Now secondary teachers should be subject experts (degree level with a decent classification) imparting knowledge to the young. What hope do they have of gaining respect for that knowledge if expert knowledge is considered by society to be on a par with uninformed opinion? It is perhaps an irony that teachers who are so shocked that students don’t respect their expertise are as equally likely as others in society to disrespect the expertise of others.
Personal Responsibility. Children today live in a world where the traditional consequences of selfish, inconsiderate or even harmful actions have been neutered. The political right don’t hesitate to draw our attention towards the idea that the welfare state has helped save the poor from their own fecklessness. However even for those not on the brink of poverty there are obvious signs that misdeeds and the price of misdeeds and misdemeanours no longer need be paid:
- Shame.
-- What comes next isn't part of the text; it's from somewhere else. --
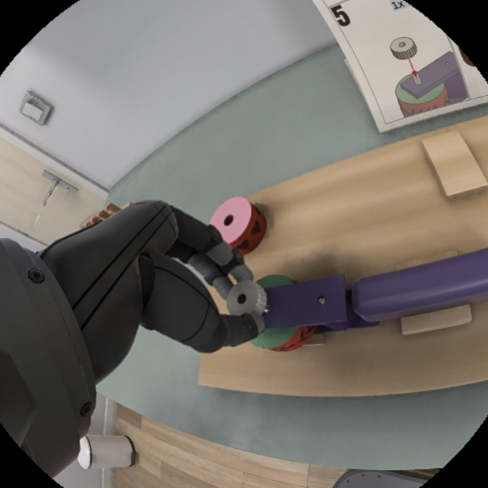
Behaviour that would once have scandalised communities is now beamed directly to our houses in soap operas and reality game shows.
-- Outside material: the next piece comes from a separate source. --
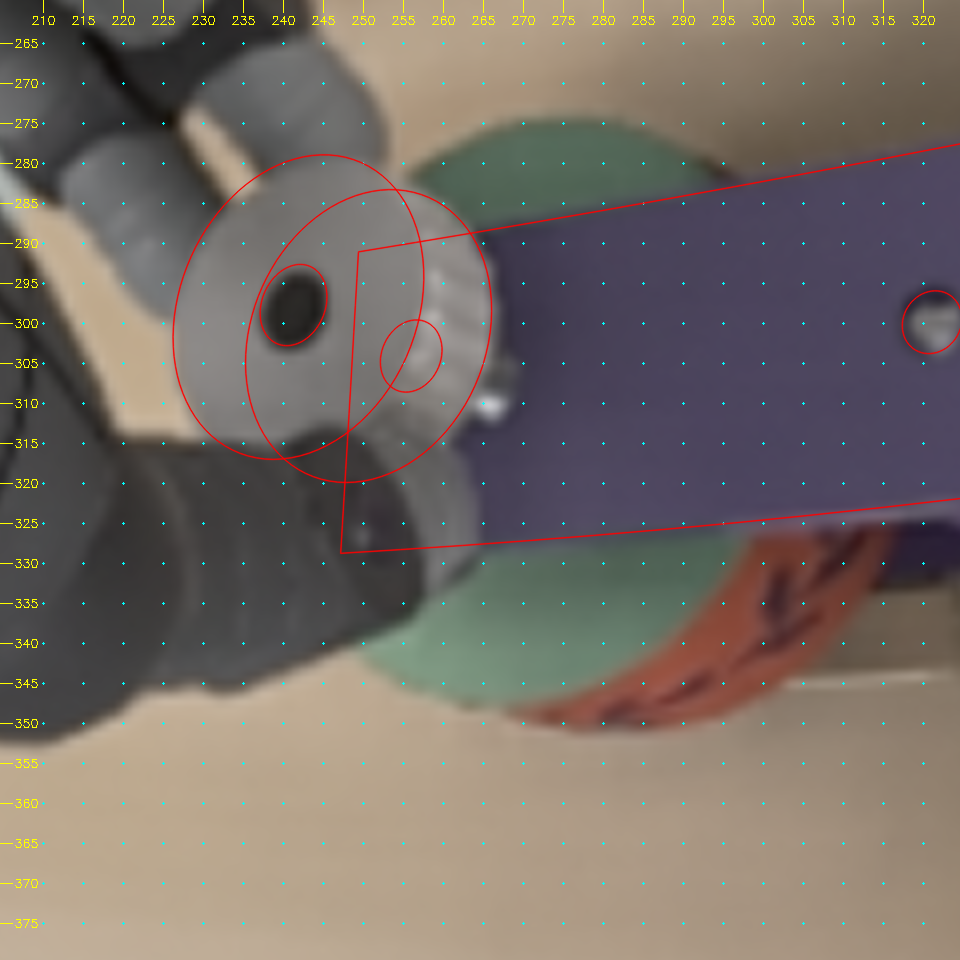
- Blame. A wide array of newly discovered syndromes (like Oppositional Defiance Disorder) has, along with the pervasiveness of pop psychology explanations of human behaviour, let it be known that people in general, and children in particular, are not to be considered to be in control of their own actions.
- Conscience. An emphasis on feelings, have informed us all that feeling bad about doing bad things, is a psychological problem rather than a moral one.
- Moral authority. Those institutions that might once have been seen as embodying morality such as churches, teachers, or the police have been either sidelined for being no longer relevant, or reformed so as to be less judgemental.
- Commitment. Personal integrity is no longer held to be important. The most obvious example of this is “no fault divorce” whereby individuals can arrange to stop keeping their promises without any suggestion that this suggests bad faith on anybody’s part.
- Punishment by parents. A no doubt well intentioned effort to stop abuse has left parents absolutely baffled as to how to chastise their children. Parents feel that a smack is anssault, that disapproval is blackmail and that withdrawing treats is neglect.
- Punishment by the police. I hate to think what would happen to a police officer that gave a naughty child a clip round the ear in public. For details of the morally neutral, non-judgemental character of modern policing methods see Copperfield (2006)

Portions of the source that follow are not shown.